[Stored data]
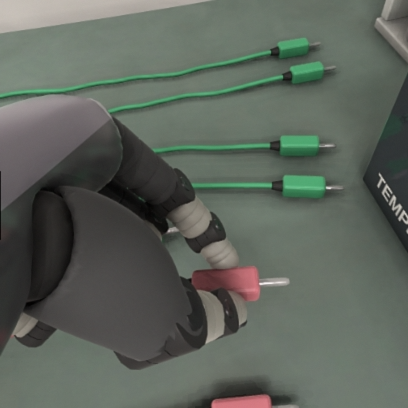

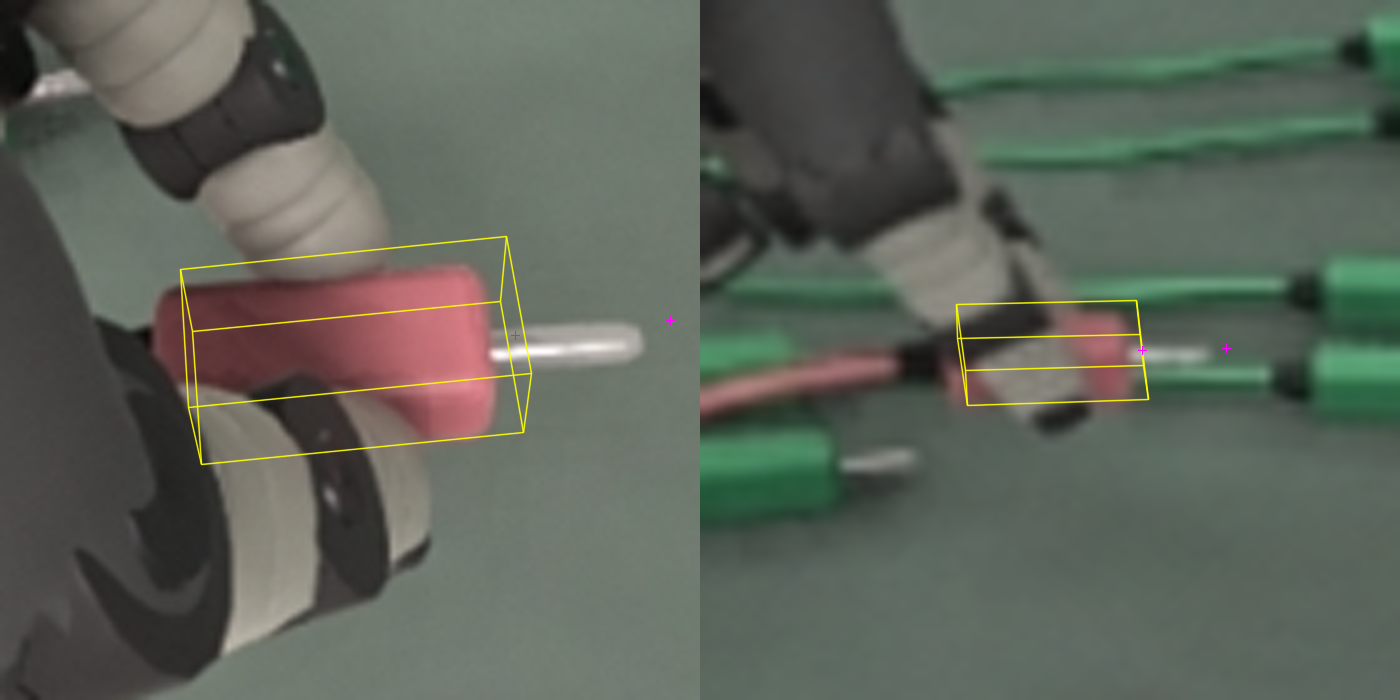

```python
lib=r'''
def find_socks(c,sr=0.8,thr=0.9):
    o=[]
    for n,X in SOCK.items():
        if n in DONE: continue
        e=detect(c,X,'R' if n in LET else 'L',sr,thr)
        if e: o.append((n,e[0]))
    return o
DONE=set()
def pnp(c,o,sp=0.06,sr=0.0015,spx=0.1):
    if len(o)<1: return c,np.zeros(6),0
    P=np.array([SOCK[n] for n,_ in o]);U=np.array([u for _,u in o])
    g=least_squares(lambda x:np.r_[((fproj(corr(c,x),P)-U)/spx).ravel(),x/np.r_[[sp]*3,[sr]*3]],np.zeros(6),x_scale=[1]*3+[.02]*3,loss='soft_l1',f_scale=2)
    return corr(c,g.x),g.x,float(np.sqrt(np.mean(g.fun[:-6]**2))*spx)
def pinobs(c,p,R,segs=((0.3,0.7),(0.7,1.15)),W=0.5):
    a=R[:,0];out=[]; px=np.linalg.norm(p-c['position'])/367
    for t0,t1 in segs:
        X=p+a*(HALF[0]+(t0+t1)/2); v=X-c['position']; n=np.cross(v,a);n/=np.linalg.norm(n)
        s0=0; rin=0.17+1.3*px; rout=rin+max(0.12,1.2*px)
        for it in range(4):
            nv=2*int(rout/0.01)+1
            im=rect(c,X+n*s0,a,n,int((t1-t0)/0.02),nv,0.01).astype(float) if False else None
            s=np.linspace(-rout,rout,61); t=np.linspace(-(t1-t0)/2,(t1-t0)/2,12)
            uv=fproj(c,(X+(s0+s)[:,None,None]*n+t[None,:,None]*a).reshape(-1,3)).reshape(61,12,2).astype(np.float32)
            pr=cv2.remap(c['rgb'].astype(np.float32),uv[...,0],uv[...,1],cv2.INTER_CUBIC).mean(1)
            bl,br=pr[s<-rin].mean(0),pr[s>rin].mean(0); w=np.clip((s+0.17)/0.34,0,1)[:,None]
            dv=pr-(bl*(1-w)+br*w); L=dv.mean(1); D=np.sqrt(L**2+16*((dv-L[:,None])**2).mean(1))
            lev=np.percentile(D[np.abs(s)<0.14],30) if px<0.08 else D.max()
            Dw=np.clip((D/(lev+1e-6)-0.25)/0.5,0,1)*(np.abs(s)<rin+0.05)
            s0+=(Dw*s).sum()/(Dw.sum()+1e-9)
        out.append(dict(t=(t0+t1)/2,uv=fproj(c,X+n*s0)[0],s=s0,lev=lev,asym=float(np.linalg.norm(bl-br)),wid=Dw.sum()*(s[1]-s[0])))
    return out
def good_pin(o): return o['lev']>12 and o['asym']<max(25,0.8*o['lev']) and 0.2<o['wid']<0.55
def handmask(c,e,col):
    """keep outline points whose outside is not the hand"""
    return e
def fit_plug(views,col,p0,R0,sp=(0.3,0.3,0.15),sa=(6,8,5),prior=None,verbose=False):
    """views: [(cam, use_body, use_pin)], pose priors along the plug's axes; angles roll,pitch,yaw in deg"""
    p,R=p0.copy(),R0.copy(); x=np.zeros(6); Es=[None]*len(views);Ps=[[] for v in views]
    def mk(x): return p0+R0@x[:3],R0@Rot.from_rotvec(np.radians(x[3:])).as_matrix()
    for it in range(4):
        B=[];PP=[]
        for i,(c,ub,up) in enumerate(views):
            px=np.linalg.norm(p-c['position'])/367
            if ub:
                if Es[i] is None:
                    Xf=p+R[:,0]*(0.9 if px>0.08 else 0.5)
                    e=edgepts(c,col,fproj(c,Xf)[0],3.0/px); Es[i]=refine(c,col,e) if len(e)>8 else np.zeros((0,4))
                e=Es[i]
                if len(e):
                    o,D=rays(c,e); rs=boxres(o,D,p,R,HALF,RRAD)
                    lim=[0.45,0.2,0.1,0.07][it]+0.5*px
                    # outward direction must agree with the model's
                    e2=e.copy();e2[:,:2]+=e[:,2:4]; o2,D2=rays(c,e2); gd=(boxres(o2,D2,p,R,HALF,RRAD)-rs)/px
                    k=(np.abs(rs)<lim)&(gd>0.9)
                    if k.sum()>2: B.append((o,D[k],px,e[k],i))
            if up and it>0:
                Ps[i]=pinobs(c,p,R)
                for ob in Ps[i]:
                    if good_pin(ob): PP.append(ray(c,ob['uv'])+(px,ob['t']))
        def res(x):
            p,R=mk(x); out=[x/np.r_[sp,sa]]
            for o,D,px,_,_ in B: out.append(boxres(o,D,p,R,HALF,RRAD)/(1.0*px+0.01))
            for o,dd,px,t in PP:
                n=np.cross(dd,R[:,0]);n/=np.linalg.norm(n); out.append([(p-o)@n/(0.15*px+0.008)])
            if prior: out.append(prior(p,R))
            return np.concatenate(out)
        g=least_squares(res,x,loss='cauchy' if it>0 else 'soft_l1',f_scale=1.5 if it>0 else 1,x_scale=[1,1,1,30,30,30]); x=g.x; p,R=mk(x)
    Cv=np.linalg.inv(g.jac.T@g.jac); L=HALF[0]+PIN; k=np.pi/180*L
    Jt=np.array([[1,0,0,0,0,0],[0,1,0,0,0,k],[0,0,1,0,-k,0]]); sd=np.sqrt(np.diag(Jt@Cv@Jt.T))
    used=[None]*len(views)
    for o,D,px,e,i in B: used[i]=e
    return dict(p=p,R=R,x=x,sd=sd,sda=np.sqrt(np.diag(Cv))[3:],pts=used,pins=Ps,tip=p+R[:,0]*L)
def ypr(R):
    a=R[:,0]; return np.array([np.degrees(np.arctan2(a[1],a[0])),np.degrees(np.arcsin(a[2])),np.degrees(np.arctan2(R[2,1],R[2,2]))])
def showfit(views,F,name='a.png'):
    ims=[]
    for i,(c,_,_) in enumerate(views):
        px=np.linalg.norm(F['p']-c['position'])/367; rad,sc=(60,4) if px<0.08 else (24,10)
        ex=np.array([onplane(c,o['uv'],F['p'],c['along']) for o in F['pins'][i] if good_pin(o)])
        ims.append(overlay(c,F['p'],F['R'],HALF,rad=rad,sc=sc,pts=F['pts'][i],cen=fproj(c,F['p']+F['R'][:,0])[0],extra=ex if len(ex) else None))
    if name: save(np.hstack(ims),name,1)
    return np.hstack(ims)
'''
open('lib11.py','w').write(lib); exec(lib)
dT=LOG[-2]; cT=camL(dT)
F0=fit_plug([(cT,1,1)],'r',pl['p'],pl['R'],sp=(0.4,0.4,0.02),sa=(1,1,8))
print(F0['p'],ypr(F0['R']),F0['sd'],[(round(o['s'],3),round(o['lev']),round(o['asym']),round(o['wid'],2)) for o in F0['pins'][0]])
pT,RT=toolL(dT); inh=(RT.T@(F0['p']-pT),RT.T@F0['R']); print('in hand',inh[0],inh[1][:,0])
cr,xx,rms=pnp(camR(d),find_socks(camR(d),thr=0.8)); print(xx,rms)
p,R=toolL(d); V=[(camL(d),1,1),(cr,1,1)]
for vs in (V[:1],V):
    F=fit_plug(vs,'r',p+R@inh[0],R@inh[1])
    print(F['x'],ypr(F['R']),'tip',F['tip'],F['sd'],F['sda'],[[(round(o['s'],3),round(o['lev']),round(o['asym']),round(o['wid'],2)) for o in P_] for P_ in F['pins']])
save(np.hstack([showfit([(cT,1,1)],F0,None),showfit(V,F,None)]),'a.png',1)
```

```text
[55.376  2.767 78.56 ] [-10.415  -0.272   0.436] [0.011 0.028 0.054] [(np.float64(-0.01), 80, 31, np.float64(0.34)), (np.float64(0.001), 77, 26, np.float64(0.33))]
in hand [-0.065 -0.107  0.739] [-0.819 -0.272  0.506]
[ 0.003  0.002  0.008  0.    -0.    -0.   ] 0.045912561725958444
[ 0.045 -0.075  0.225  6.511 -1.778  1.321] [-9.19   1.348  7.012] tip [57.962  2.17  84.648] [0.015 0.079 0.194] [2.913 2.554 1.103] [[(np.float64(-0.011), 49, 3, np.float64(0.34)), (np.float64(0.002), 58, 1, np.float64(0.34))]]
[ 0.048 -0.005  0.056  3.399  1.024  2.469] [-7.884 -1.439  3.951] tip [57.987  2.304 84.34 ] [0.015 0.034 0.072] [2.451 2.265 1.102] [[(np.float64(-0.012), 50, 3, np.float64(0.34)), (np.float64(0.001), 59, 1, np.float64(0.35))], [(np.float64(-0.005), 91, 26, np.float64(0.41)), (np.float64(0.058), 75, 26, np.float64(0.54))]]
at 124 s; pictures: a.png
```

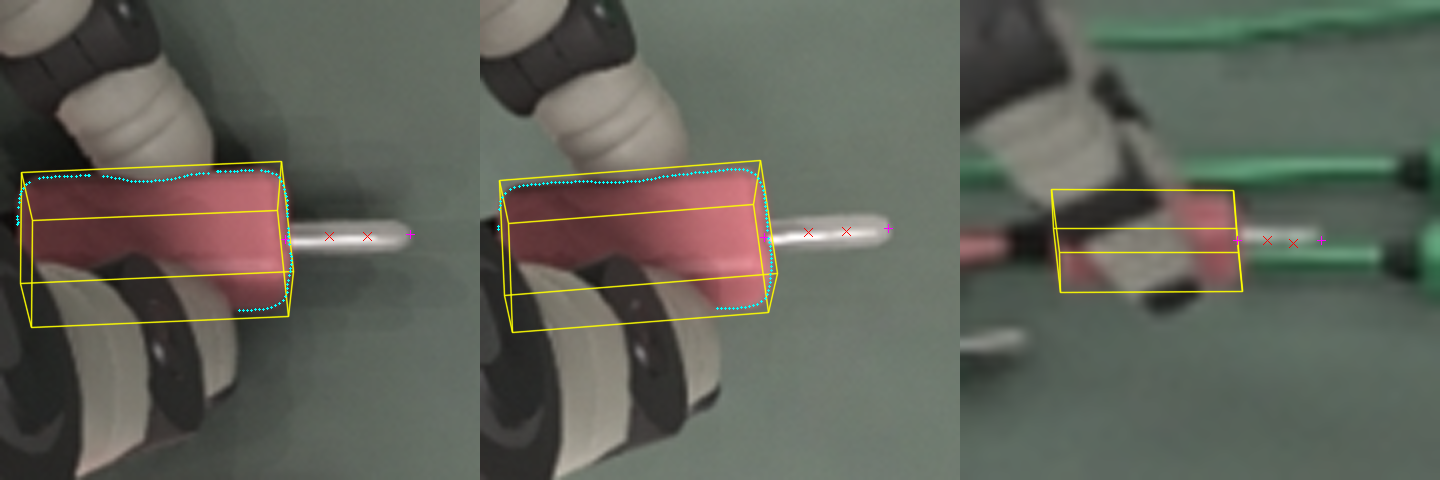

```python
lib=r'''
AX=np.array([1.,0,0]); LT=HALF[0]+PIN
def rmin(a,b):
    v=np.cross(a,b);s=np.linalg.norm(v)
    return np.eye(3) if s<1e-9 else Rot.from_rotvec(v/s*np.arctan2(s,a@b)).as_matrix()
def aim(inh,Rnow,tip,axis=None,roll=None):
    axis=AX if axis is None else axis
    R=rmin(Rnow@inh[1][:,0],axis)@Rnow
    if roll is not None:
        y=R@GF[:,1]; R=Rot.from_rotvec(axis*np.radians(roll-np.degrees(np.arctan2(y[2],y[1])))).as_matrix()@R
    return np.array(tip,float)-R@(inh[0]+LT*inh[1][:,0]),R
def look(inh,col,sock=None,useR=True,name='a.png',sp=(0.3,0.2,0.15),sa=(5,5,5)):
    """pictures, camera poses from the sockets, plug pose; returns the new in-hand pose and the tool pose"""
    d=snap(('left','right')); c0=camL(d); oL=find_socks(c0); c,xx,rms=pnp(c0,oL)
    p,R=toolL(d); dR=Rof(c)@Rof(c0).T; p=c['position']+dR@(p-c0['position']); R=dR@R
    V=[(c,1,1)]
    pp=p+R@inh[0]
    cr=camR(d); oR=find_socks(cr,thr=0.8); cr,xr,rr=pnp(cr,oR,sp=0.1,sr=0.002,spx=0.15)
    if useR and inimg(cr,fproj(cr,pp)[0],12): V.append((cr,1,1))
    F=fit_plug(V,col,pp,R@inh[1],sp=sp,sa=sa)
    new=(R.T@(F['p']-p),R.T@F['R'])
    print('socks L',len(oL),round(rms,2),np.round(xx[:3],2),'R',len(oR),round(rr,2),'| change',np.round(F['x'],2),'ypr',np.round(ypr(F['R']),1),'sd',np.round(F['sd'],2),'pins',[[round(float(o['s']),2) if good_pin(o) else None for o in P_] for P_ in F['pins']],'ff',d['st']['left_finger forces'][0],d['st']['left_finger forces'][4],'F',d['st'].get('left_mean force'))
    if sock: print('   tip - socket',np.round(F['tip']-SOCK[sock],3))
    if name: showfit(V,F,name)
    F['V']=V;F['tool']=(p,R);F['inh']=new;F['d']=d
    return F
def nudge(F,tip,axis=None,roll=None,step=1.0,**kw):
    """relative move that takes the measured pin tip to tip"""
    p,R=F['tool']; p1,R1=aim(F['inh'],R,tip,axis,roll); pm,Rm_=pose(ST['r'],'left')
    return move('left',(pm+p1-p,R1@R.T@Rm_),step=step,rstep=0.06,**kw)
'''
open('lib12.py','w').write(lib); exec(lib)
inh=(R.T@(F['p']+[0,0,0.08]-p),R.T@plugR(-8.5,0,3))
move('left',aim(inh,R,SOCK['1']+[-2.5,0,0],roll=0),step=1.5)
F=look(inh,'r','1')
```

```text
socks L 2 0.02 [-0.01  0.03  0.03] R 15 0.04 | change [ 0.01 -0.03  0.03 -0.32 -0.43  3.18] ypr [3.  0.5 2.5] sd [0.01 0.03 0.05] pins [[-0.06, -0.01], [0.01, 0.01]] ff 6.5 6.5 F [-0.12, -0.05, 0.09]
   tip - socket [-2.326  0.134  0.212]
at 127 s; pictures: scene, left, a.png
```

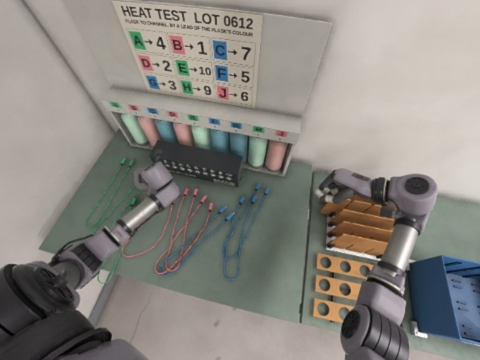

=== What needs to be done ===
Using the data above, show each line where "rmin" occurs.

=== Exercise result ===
def rmin(a,b):
    R=rmin(Rnow@inh[1][:,0],axis)@Rnow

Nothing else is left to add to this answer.